People gather round gather round lend me you eyes as you gave upon my page!
lest i forgot to introduce myself...i am THE SEXY PANDA!
the most random weird smart sexy panda you will ever find in the entire page!!!
and now i present to you the first of many ...."THE RANDOM TALES OF THE SEXY PANDA"
.... It all started when our antagonizing protagonist, THE SEXY PANDA, woke up in a haunted thicket. It was the second time it had happened. Feeling abundantly displeased, THE SEXY PANDA slapped a dangerous oil-soaked rag, thinking it would make him feel better (but as usual, it did not). In a blinding moment of misguided bravado, he realized that his beloved PINK-LEMONADE was missing! Immediately he called his former cellmate, PINKY. THE SEXY PANDA had known PINKY for (plus or minus) 550,000 years, the majority of which were enticing ones. PINKY was unique. She was clever though sometimes a little... clueless. THE SEXY PANDA called her anyway, for the situation was urgent.
PINKY picked up to a very sad THE SEXY PANDA. PINKY calmly assured him that most venomous koalas yawn before mating, yet South American hissing sloths usually flamboyantly yawn *after* mating. She had no idea what that meant; she was only concerned with distracting THE SEXY PANDA. Why was PINKY trying to distract THE SEXY PANDA? Because she had snuck out from THE SEXY PANDA's with the PINK-LEMONADE only four days prior. It was a flamboyant little PINK-LEMONADE... how could she resist?
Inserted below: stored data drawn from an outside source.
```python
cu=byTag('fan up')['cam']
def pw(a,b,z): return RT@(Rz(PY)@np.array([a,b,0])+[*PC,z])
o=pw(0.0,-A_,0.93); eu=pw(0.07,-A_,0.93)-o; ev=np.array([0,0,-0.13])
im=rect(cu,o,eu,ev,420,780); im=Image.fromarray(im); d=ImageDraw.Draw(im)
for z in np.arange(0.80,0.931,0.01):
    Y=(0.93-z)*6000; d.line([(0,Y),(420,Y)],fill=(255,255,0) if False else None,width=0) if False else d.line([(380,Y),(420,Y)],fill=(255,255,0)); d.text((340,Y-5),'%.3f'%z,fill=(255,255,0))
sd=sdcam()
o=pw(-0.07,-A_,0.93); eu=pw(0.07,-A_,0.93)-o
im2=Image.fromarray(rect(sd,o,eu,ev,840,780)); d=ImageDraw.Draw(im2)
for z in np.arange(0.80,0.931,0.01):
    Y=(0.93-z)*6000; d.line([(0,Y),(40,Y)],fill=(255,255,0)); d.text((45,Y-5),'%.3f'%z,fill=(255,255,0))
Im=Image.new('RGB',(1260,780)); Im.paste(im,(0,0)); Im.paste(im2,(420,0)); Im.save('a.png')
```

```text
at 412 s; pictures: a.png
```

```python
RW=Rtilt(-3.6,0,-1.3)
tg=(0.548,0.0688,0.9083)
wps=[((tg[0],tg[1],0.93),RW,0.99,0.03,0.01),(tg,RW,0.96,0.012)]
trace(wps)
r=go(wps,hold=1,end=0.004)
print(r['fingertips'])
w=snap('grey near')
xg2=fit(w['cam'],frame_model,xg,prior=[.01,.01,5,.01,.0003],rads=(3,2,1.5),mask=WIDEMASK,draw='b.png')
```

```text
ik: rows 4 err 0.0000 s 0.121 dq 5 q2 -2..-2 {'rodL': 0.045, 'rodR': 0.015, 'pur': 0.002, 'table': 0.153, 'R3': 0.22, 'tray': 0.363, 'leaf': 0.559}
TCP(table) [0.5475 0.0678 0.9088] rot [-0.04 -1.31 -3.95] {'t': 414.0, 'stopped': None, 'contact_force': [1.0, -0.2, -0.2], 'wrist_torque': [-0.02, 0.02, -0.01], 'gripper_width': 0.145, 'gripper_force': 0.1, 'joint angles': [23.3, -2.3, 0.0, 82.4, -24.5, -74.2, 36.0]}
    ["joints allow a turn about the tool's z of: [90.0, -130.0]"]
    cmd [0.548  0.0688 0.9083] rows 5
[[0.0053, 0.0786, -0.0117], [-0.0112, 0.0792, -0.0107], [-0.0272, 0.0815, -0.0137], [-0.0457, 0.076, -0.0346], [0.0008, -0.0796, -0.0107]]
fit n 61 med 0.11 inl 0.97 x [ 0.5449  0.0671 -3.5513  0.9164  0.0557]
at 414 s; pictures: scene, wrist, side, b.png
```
It didn't take long before THE SEXY PANDA got back to the subject at hand: his PINK-LEMONADE. PINKY shuddered. Relunctantly, PINKY invited him over, assuring him they'd find the PINK-LEMONADE. THE SEXY PANDA grabbed his hippopotamus and disembarked immediately. After hanging up the phone, PINKY realized that she was in trouble. She had to find a place to hide the PINK-LEMONADE and she had to do it fearlessly. She figured that if THE SEXY PANDA took the amphibious vehicle, she had take at least five minutes before THE SEXY PANDA would get there. But if he took the PANDA-CYCLE? Then PINKY would be abundantly screwed.
Before she could come up with any reasonable ideas, PINKY was interrupted by eleven pestering BUMBLE BEEs that were lured by her PINK-LEMONADE. PINKY yawned; 'Not again', she thought. Feeling displeased, she randomly reached for her carrot and carefully groped every last one of them. Apparently this was an adequate deterrent--the discouraged critters began to scurry back toward the swamp, squealing with discontent. She exhaled with relief. That's when she heard the PANDA-CYCLE rolling up. It was THE SEXY PANDA.